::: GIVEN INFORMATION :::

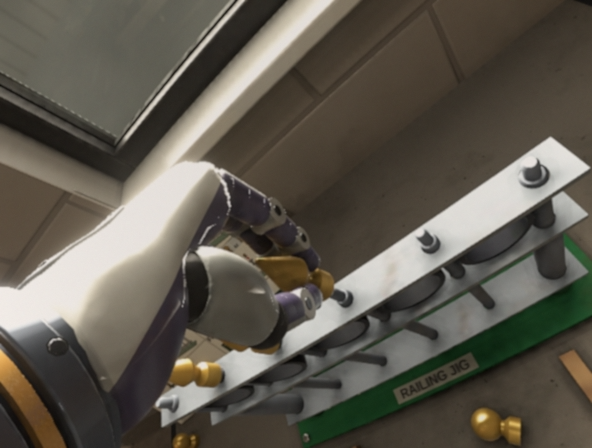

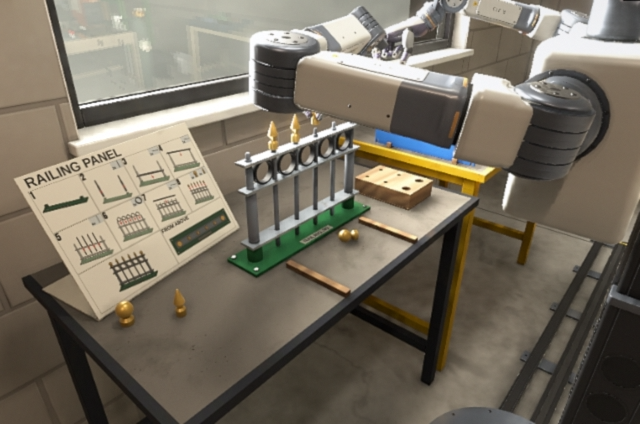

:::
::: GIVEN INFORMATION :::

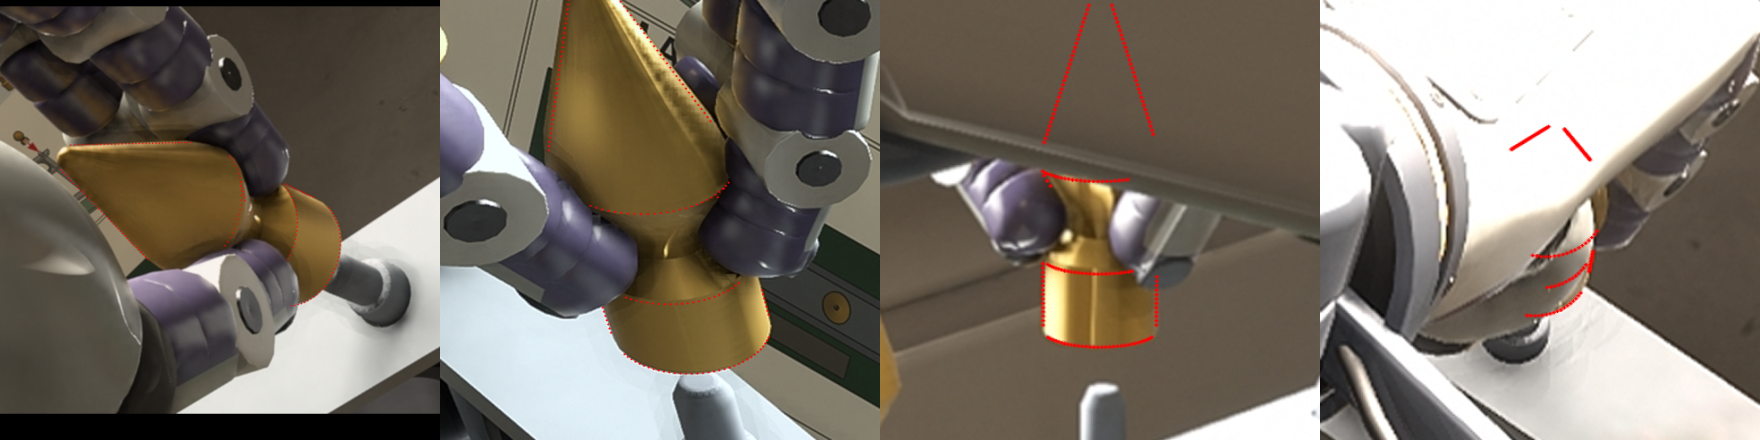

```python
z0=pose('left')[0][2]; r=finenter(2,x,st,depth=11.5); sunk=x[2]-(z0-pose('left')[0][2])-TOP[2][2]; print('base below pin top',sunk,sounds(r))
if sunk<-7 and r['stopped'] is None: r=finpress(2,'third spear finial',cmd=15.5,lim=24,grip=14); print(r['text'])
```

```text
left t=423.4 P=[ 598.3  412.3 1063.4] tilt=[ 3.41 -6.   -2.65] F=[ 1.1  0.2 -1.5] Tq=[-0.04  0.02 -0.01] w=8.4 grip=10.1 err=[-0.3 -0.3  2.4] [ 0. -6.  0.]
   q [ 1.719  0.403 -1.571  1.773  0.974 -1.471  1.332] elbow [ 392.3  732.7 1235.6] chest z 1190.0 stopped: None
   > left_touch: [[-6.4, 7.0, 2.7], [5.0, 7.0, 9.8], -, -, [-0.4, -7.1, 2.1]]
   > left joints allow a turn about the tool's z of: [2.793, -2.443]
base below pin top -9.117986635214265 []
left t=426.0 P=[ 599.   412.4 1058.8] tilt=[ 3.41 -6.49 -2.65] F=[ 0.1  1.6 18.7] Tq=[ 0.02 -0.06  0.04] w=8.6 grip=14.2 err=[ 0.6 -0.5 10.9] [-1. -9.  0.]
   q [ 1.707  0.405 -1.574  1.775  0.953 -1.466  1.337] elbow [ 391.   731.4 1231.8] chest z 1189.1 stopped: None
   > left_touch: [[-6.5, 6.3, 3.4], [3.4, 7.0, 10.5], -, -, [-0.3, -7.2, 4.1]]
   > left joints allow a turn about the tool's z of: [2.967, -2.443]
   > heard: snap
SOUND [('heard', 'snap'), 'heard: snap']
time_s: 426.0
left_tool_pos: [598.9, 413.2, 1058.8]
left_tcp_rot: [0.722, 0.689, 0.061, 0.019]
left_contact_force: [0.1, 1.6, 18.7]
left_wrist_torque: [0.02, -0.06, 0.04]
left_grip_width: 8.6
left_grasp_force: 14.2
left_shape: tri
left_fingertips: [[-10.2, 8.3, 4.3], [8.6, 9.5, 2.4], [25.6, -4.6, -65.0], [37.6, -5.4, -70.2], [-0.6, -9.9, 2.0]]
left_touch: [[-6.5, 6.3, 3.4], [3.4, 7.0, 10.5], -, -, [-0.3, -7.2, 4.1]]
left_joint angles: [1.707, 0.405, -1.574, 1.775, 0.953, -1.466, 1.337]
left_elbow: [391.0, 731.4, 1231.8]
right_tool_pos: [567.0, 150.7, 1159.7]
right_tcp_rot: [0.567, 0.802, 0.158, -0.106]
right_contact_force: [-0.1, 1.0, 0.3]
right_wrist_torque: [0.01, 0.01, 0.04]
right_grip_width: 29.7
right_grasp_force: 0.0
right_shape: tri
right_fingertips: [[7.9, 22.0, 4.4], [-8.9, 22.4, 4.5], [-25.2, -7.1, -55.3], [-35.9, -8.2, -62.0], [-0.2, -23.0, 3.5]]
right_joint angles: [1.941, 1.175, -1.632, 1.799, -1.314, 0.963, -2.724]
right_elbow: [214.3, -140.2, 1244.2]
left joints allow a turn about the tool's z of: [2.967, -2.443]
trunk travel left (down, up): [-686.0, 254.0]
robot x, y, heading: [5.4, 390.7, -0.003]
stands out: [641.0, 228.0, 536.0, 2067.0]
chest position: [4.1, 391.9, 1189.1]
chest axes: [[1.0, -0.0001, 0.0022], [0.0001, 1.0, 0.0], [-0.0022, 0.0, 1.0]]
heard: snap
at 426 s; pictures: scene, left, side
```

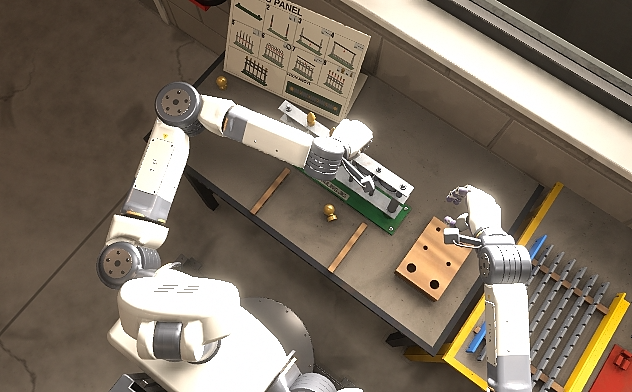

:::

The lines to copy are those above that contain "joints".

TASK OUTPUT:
   > left joints allow a turn about the tool's z of: [2.793, -2.443]
   > left joints allow a turn about the tool's z of: [2.967, -2.443]
left joints allow a turn about the tool's z of: [2.967, -2.443]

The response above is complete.